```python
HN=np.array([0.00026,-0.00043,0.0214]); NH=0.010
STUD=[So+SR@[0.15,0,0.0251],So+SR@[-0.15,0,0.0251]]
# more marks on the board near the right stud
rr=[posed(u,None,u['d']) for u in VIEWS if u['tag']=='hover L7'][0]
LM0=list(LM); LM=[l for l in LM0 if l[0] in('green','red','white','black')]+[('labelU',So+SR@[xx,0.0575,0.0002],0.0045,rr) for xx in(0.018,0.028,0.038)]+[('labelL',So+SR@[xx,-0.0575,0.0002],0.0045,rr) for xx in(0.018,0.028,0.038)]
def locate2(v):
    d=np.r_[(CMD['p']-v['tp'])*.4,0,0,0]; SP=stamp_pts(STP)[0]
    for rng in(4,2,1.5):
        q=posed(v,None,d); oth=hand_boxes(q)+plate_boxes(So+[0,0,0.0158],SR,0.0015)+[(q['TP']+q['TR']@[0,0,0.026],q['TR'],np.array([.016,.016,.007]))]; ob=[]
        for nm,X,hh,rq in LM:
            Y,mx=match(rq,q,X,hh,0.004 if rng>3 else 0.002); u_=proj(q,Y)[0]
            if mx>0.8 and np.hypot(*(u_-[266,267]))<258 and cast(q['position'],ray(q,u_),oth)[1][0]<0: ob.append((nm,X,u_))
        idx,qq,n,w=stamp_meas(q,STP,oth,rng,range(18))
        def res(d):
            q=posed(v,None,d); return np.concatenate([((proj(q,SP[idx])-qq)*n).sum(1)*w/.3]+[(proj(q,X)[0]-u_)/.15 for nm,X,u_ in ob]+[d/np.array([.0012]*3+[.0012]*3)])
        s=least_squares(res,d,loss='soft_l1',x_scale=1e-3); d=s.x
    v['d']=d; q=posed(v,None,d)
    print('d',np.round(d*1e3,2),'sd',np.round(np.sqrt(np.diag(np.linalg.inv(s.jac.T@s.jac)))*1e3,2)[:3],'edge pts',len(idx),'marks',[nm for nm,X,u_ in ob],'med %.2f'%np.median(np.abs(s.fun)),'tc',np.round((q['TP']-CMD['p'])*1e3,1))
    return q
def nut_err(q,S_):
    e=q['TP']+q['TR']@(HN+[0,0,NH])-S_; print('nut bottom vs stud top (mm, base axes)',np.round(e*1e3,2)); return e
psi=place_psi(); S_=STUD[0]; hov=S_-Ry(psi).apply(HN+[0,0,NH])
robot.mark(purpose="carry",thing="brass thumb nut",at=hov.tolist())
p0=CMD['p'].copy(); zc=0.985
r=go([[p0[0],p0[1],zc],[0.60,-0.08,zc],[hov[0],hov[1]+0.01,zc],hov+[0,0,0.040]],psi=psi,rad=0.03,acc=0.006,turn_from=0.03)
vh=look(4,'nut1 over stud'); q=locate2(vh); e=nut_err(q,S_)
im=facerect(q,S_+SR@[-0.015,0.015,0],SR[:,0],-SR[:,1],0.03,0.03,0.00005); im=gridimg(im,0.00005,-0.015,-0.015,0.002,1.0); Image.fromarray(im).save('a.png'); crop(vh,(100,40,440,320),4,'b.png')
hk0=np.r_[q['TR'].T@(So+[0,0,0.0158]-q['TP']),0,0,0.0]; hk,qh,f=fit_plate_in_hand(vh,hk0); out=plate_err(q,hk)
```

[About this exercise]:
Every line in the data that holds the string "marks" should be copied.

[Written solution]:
# more marks on the board near the right stud
    print('d',np.round(d*1e3,2),'sd',np.round(np.sqrt(np.diag(np.linalg.inv(s.jac.T@s.jac)))*1e3,2)[:3],'edge pts',len(idx),'marks',[nm for nm,X,u_ in ob],'med %.2f'%np.median(np.abs(s.fun)),'tc',np.round((q['TP']-CMD['p'])*1e3,1))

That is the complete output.